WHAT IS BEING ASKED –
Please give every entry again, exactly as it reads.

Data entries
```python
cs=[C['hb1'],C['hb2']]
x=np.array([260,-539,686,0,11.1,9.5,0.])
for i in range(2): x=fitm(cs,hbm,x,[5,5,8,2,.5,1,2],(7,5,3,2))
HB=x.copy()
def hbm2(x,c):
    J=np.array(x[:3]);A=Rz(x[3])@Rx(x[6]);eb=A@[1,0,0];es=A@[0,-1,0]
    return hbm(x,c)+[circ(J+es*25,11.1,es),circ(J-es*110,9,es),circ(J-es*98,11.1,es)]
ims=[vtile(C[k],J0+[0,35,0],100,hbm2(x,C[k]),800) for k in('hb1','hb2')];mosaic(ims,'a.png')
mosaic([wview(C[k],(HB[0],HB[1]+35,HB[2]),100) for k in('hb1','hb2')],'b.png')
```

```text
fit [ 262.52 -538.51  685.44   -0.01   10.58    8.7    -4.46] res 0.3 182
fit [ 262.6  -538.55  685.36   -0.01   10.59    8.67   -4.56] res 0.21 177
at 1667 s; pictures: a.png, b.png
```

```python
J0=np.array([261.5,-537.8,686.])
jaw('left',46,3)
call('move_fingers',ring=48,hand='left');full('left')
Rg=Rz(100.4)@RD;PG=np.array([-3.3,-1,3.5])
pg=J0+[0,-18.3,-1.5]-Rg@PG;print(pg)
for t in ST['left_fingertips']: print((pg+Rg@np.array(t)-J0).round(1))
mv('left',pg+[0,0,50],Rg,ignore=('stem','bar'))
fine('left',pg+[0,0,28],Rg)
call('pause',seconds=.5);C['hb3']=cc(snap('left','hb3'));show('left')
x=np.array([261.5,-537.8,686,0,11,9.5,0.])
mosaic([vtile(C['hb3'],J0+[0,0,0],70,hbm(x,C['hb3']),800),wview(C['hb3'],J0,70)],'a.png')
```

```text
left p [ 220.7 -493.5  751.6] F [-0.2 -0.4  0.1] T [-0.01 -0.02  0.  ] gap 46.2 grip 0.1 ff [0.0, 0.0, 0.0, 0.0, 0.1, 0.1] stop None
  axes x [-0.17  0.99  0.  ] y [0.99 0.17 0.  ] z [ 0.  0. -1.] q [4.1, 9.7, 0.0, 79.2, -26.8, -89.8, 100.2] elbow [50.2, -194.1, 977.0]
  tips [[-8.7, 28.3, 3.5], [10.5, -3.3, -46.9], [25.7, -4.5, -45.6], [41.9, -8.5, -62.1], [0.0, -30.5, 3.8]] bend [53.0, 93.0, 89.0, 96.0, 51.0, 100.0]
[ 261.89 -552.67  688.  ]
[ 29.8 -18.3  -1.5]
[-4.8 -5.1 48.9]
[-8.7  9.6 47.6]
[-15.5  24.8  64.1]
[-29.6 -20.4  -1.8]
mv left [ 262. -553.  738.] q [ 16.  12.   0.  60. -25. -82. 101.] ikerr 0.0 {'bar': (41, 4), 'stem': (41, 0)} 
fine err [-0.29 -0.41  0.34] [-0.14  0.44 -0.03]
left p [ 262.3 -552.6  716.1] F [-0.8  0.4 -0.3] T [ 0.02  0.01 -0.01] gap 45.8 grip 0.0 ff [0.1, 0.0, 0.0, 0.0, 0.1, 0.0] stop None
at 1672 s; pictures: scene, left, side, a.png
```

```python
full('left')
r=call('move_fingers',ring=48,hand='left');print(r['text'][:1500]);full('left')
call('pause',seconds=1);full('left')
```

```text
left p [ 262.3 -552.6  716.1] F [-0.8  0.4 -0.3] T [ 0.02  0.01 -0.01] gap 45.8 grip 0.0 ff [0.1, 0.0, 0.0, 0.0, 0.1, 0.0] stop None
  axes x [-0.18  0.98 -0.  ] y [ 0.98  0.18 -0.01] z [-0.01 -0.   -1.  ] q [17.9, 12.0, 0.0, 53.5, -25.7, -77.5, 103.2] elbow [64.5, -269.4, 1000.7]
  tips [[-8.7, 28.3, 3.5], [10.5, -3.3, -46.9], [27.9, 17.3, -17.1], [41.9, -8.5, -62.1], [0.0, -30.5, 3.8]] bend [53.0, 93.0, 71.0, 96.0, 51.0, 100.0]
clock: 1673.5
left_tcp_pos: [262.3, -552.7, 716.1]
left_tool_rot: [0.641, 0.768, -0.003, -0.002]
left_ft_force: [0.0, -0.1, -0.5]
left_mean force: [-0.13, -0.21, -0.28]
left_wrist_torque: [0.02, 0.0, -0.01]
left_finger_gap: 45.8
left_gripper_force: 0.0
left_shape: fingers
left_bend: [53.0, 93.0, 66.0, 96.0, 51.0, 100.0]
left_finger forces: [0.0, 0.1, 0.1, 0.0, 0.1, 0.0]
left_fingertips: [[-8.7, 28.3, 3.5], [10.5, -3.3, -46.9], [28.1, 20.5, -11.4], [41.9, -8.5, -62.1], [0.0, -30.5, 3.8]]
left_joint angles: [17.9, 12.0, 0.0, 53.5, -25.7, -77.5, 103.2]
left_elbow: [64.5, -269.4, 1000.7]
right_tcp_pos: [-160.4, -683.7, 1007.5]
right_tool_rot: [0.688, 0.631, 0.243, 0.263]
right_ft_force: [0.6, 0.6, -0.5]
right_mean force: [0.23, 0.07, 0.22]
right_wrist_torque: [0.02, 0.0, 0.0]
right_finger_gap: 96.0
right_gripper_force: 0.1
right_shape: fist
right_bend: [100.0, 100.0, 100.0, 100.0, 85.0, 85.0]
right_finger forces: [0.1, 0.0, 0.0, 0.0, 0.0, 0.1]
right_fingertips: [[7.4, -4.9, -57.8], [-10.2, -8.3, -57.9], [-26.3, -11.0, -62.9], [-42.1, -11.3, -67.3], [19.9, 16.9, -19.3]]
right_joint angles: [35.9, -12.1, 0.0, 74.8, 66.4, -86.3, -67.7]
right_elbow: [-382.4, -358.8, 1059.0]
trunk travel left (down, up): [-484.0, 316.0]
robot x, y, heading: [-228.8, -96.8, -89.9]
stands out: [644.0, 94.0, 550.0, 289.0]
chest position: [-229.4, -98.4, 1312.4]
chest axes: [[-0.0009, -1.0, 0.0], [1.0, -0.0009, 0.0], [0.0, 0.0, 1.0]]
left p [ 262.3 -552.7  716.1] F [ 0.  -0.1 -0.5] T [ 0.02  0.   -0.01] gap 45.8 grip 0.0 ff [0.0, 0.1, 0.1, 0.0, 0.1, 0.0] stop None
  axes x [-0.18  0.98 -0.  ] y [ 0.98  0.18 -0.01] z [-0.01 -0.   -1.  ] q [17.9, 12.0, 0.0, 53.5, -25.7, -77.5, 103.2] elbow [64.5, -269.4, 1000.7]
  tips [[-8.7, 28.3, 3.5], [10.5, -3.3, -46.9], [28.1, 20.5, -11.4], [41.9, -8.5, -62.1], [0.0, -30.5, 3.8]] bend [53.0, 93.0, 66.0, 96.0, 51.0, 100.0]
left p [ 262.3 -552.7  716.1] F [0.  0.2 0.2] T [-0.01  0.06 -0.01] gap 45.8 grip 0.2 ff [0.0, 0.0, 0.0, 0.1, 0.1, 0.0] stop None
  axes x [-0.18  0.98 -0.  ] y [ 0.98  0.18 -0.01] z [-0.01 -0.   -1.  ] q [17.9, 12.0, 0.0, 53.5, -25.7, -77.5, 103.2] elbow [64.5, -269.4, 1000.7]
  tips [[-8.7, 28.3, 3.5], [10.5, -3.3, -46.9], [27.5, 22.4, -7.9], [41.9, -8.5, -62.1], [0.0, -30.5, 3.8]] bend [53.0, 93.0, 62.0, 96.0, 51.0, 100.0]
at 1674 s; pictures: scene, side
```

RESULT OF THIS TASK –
```python
cs=[C['hb1'],C['hb2']]
x=np.array([260,-539,686,0,11.1,9.5,0.])
for i in range(2): x=fitm(cs,hbm,x,[5,5,8,2,.5,1,2],(7,5,3,2))
HB=x.copy()
def hbm2(x,c):
    J=np.array(x[:3]);A=Rz(x[3])@Rx(x[6]);eb=A@[1,0,0];es=A@[0,-1,0]
    return hbm(x,c)+[circ(J+es*25,11.1,es),circ(J-es*110,9,es),circ(J-es*98,11.1,es)]
ims=[vtile(C[k],J0+[0,35,0],100,hbm2(x,C[k]),800) for k in('hb1','hb2')];mosaic(ims,'a.png')
mosaic([wview(C[k],(HB[0],HB[1]+35,HB[2]),100) for k in('hb1','hb2')],'b.png')
```

```text
fit [ 262.52 -538.51  685.44   -0.01   10.58    8.7    -4.46] res 0.3 182
fit [ 262.6  -538.55  685.36   -0.01   10.59    8.67   -4.56] res 0.21 177
at 1667 s; pictures: a.png, b.png
```

```python
J0=np.array([261.5,-537.8,686.])
jaw('left',46,3)
call('move_fingers',ring=48,hand='left');full('left')
Rg=Rz(100.4)@RD;PG=np.array([-3.3,-1,3.5])
pg=J0+[0,-18.3,-1.5]-Rg@PG;print(pg)
for t in ST['left_fingertips']: print((pg+Rg@np.array(t)-J0).round(1))
mv('left',pg+[0,0,50],Rg,ignore=('stem','bar'))
fine('left',pg+[0,0,28],Rg)
call('pause',seconds=.5);C['hb3']=cc(snap('left','hb3'));show('left')
x=np.array([261.5,-537.8,686,0,11,9.5,0.])
mosaic([vtile(C['hb3'],J0+[0,0,0],70,hbm(x,C['hb3']),800),wview(C['hb3'],J0,70)],'a.png')
```

```text
left p [ 220.7 -493.5  751.6] F [-0.2 -0.4  0.1] T [-0.01 -0.02  0.  ] gap 46.2 grip 0.1 ff [0.0, 0.0, 0.0, 0.0, 0.1, 0.1] stop None
  axes x [-0.17  0.99  0.  ] y [0.99 0.17 0.  ] z [ 0.  0. -1.] q [4.1, 9.7, 0.0, 79.2, -26.8, -89.8, 100.2] elbow [50.2, -194.1, 977.0]
  tips [[-8.7, 28.3, 3.5], [10.5, -3.3, -46.9], [25.7, -4.5, -45.6], [41.9, -8.5, -62.1], [0.0, -30.5, 3.8]] bend [53.0, 93.0, 89.0, 96.0, 51.0, 100.0]
[ 261.89 -552.67  688.  ]
[ 29.8 -18.3  -1.5]
[-4.8 -5.1 48.9]
[-8.7  9.6 47.6]
[-15.5  24.8  64.1]
[-29.6 -20.4  -1.8]
mv left [ 262. -553.  738.] q [ 16.  12.   0.  60. -25. -82. 101.] ikerr 0.0 {'bar': (41, 4), 'stem': (41, 0)} 
fine err [-0.29 -0.41  0.34] [-0.14  0.44 -0.03]
left p [ 262.3 -552.6  716.1] F [-0.8  0.4 -0.3] T [ 0.02  0.01 -0.01] gap 45.8 grip 0.0 ff [0.1, 0.0, 0.0, 0.0, 0.1, 0.0] stop None
at 1672 s; pictures: scene, left, side, a.png
```

```python
full('left')
r=call('move_fingers',ring=48,hand='left');print(r['text'][:1500]);full('left')
call('pause',seconds=1);full('left')
```

```text
left p [ 262.3 -552.6  716.1] F [-0.8  0.4 -0.3] T [ 0.02  0.01 -0.01] gap 45.8 grip 0.0 ff [0.1, 0.0, 0.0, 0.0, 0.1, 0.0] stop None
  axes x [-0.18  0.98 -0.  ] y [ 0.98  0.18 -0.01] z [-0.01 -0.   -1.  ] q [17.9, 12.0, 0.0, 53.5, -25.7, -77.5, 103.2] elbow [64.5, -269.4, 1000.7]
  tips [[-8.7, 28.3, 3.5], [10.5, -3.3, -46.9], [27.9, 17.3, -17.1], [41.9, -8.5, -62.1], [0.0, -30.5, 3.8]] bend [53.0, 93.0, 71.0, 96.0, 51.0, 100.0]
clock: 1673.5
left_tcp_pos: [262.3, -552.7, 716.1]
left_tool_rot: [0.641, 0.768, -0.003, -0.002]
left_ft_force: [0.0, -0.1, -0.5]
left_mean force: [-0.13, -0.21, -0.28]
left_wrist_torque: [0.02, 0.0, -0.01]
left_finger_gap: 45.8
left_gripper_force: 0.0
left_shape: fingers
left_bend: [53.0, 93.0, 66.0, 96.0, 51.0, 100.0]
left_finger forces: [0.0, 0.1, 0.1, 0.0, 0.1, 0.0]
left_fingertips: [[-8.7, 28.3, 3.5], [10.5, -3.3, -46.9], [28.1, 20.5, -11.4], [41.9, -8.5, -62.1], [0.0, -30.5, 3.8]]
left_joint angles: [17.9, 12.0, 0.0, 53.5, -25.7, -77.5, 103.2]
left_elbow: [64.5, -269.4, 1000.7]
right_tcp_pos: [-160.4, -683.7, 1007.5]
right_tool_rot: [0.688, 0.631, 0.243, 0.263]
right_ft_force: [0.6, 0.6, -0.5]
right_mean force: [0.23, 0.07, 0.22]
right_wrist_torque: [0.02, 0.0, 0.0]
right_finger_gap: 96.0
right_gripper_force: 0.1
right_shape: fist
right_bend: [100.0, 100.0, 100.0, 100.0, 85.0, 85.0]
right_finger forces: [0.1, 0.0, 0.0, 0.0, 0.0, 0.1]
right_fingertips: [[7.4, -4.9, -57.8], [-10.2, -8.3, -57.9], [-26.3, -11.0, -62.9], [-42.1, -11.3, -67.3], [19.9, 16.9, -19.3]]
right_joint angles: [35.9, -12.1, 0.0, 74.8, 66.4, -86.3, -67.7]
right_elbow: [-382.4, -358.8, 1059.0]
trunk travel left (down, up): [-484.0, 316.0]
robot x, y, heading: [-228.8, -96.8, -89.9]
stands out: [644.0, 94.0, 550.0, 289.0]
chest position: [-229.4, -98.4, 1312.4]
chest axes: [[-0.0009, -1.0, 0.0], [1.0, -0.0009, 0.0], [0.0, 0.0, 1.0]]
left p [ 262.3 -552.7  716.1] F [ 0.  -0.1 -0.5] T [ 0.02  0.   -0.01] gap 45.8 grip 0.0 ff [0.0, 0.1, 0.1, 0.0, 0.1, 0.0] stop None
  axes x [-0.18  0.98 -0.  ] y [ 0.98  0.18 -0.01] z [-0.01 -0.   -1.  ] q [17.9, 12.0, 0.0, 53.5, -25.7, -77.5, 103.2] elbow [64.5, -269.4, 1000.7]
  tips [[-8.7, 28.3, 3.5], [10.5, -3.3, -46.9], [28.1, 20.5, -11.4], [41.9, -8.5, -62.1], [0.0, -30.5, 3.8]] bend [53.0, 93.0, 66.0, 96.0, 51.0, 100.0]
left p [ 262.3 -552.7  716.1] F [0.  0.2 0.2] T [-0.01  0.06 -0.01] gap 45.8 grip 0.2 ff [0.0, 0.0, 0.0, 0.1, 0.1, 0.0] stop None
  axes x [-0.18  0.98 -0.  ] y [ 0.98  0.18 -0.01] z [-0.01 -0.   -1.  ] q [17.9, 12.0, 0.0, 53.5, -25.7, -77.5, 103.2] elbow [64.5, -269.4, 1000.7]
  tips [[-8.7, 28.3, 3.5], [10.5, -3.3, -46.9], [27.5, 22.4, -7.9], [41.9, -8.5, -62.1], [0.0, -30.5, 3.8]] bend [53.0, 93.0, 62.0, 96.0, 51.0, 100.0]
at 1674 s; pictures: scene, side
```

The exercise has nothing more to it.